2. Terpaksa Berdua Saja
🎼
'Saya bertanggung jawab membawamu pulang, tapi kamu malah kabur.'
-Bang Jat-
🎼
Hari Minggu biasanya dianggap sebagai hari untuk keluarga. Hari tenang atau hari tanpa pekerjaan.
Tapi tidak berlaku bagi Mika yang tengah sibuk menghitung pembelian salah satu pelanggannya. Jemari pendeknya menekan kalkulator dengan menyebut jenis dan jumlah makanan yang dipesan.
"Totalnya 152 ribu, Mas."
Dengan senyum semanis sirup melon yang laris saat bulan puasa, Mika menatap lembut lelaki dengan jaket hijau yang tengah mengambil uang di saku celananya. Wangi lemon yang Mika tahu bukan dari pewangi ruangan menusuk hidungnya. Mika menunduk mengambil ponsel dan mengintipnya sesaat dan kembali menatap lelaki yang tengah menghitung lembaran rupiah yang sedikit kusut.
"Sebentar, Mbak. Saya cari yang dua ribunya di motor saya."
Sesaat Mika mengerjap lalu berdehem. "Enggak usah, Mas. Yang dua ribunya buat Masnya saja."
Lelaki itu merunduk dan mengangguk lalu pergi setelah mengucapkan terima kasih.
Mika menggerakkan kepala miring ke kiri dan ke kanan hingga terdengar bunyi kretek. Dia berdiri dan menuju dapur, mengambil segelas es jeruk dan meneguknya sedikit lebih cepat.

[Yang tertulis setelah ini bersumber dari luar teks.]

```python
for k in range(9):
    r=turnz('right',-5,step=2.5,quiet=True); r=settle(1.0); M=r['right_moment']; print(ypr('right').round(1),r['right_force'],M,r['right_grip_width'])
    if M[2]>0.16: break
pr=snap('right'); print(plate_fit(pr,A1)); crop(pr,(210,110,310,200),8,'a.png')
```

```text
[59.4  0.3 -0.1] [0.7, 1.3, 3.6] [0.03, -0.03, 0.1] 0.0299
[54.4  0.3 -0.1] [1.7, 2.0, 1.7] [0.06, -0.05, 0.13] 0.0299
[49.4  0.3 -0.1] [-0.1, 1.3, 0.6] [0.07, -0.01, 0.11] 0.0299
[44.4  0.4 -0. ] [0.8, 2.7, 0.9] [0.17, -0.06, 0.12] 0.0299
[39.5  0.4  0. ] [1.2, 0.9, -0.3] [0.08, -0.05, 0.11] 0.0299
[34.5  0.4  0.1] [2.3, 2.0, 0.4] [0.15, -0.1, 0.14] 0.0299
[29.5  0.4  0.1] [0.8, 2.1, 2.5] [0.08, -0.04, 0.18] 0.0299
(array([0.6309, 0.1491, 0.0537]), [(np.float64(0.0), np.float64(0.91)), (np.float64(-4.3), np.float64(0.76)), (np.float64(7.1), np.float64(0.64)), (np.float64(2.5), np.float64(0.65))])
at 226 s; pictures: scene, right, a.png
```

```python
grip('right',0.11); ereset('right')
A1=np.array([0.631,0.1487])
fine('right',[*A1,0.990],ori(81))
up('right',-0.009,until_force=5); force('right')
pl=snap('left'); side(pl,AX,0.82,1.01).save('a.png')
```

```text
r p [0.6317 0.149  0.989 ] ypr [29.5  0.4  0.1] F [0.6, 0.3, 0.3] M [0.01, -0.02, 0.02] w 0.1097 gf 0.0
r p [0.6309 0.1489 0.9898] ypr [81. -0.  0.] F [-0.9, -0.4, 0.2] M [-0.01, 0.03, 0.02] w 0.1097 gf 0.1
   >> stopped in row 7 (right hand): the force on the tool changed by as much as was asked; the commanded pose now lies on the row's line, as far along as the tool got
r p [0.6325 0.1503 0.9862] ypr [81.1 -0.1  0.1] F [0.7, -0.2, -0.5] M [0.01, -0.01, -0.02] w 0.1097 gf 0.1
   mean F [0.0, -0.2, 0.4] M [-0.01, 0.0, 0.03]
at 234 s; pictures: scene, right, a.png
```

"Ah, ini dia anaknya. Mika kamu pulang sekarang diantar Bang Jat, ya?" Tanpa aba-aba dan tanpa tanda-tanda, Hera menghampiri Mika yang terbatuk karena tersedak biji jeruk.
"Mika kan, bawa motor, Tan. Suruh Bang Jat balik sendiri aja, deh."
Hera mengambil paksa gelas di tangan Mika dan mereguk sisa es jeruk. Mika yang masih berusaha menelan biji jeruk melotot, dia mundur dan mengambil botol air mineral.
"Nah, kan pas. Abang nganter pulang pake motor kamu."
"Eh," Mika mengerjap beberapa kali. Dia mengusap wajah sebelah kiri lalu menggigit telunjuk kirinya. "Tapi Mika masih nanti pulangnya. Kan, jam kerja-"
"Hush! Jam kerja-jam kerja! Kayak kerja sama siapa aja, kamu." Hera menyeret lengan Mika menjauhi dapur. "Sudah sana, bereskan barang-barangmu."
"Tante enggak pecat Mika, kan?"
"Astaga, nih, bocah. Mau Tante pecat beneran?"
Tubuh Mika menegang. "Ya jangan lah, Tan. Nanti Mama ngomel-ngomel lagi kalau lihat Mika menganggur." Mika meringis dan memeluk Hera.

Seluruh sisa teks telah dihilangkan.